Believes Symantec

Aug 29, 2007 14:05 GMT  ·  By

Windows Vista is still an insecure operating system, even though Microsoft has thrown at it the resources of a small country, according to Symantec. The Cupertino-based antivirus company expressed little faith in the label of most secure Windows platform available to date, which Microsoft gave Windows Vista. Ollie Whitehouse, Security Response Researcher with Symantec referenced Microsoft's Secure Development Lifecycle as an integer part of the Bill Gates' vision over Trustworthy Computing, but revealed that outside of the Redmond company, software developers have an inexistent model of building secure products.

"Let's take an (obvious enough) example: we have seen significant improvements by Microsoft in terms of investment and responsiveness when dealing with security (I think even their biggest critics have to acknowledge that). Yet even today, five years since the infamous rocket (aka, management memo) from Bill Gates, Microsoft still has security issues in their most secure version of Windows yet (Vista, if you hadn't guessed); this, even after investing resources that small countries would be glad to have access to. This shows us that even the largest software vendor in the world finds it difficult to address such a complex problem, even with their huge resources," Whitehouse commented.

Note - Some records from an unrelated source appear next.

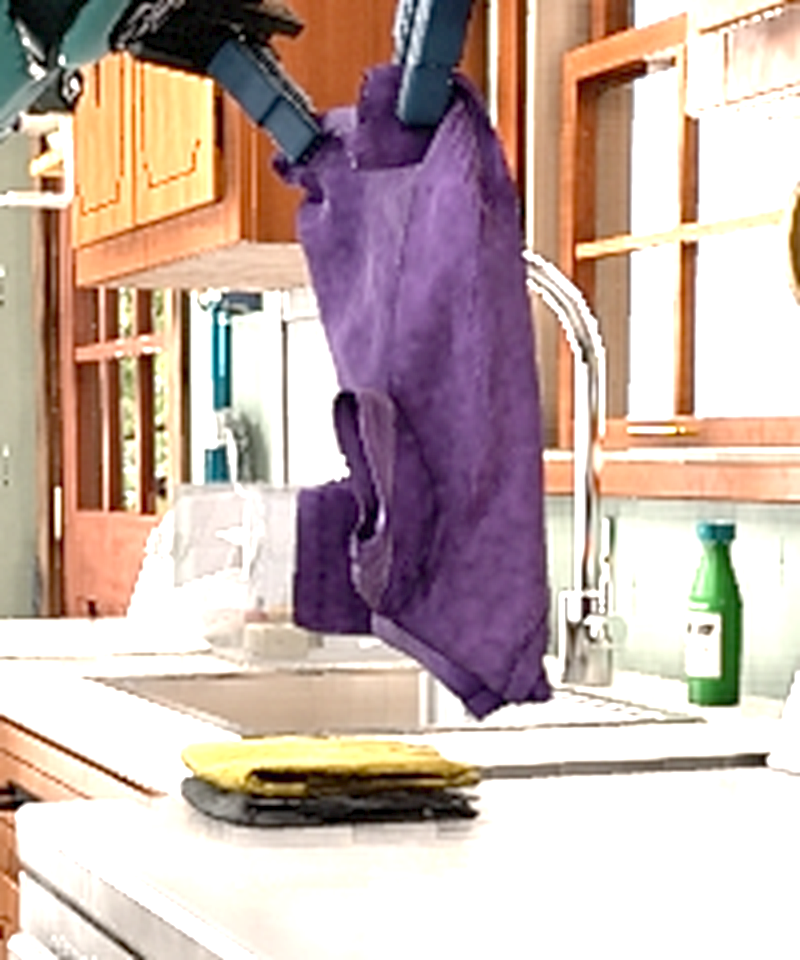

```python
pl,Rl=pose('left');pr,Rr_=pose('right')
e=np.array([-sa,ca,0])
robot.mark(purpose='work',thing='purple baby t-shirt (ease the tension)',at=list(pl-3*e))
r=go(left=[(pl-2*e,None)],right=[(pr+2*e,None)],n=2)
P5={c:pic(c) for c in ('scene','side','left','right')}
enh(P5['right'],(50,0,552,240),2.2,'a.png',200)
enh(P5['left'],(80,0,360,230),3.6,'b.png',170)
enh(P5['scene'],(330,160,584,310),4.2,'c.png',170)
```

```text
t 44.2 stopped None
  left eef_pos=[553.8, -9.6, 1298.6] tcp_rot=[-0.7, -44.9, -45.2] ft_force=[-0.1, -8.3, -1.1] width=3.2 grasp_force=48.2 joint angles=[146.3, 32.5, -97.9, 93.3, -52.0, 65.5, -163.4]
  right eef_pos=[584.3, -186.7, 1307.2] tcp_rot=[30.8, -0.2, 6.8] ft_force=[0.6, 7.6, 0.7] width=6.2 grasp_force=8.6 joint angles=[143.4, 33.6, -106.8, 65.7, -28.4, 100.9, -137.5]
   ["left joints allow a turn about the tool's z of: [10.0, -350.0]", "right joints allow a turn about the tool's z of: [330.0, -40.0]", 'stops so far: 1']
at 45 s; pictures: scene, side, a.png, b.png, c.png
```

Drawing the line on the costs of developing Windows Vista, Gates stated that it had been the best $6 billion he ever spent. But not all software companies can afford such costs, or the possibility to lose market share, as they do not have a monopolist position similar to Microsoft's with the Windows operating system. "Part of the issue is that security is going to get a lot more complex at a technological level before it becomes easier. This is in part due to the continual and ever-increasing stream of technologies arriving," Whitehouse stated adding that "As security improves in certain areas, attackers also adapt, change their habits and move to new or emerging technologies."

James A. Whittaker, a Security Architect at Microsoft, delivered an alternative perspective over the Secure Development Lifecycle, the Redmond company's strategy to make the concepts of software development and security by default synonymous. According to Whittaker, the time will come when SDL will simply be blurred into the software development process. But in the end, even if the product is bulletproofed, the users themselves can still make it insecure. "At a time when some organizations still run Windows NT 3.51 (when was the last security patch for that released?) and many consumers still run Windows 95/98, we have to accept that there is no easy answer for security just yet," Whitehouse added.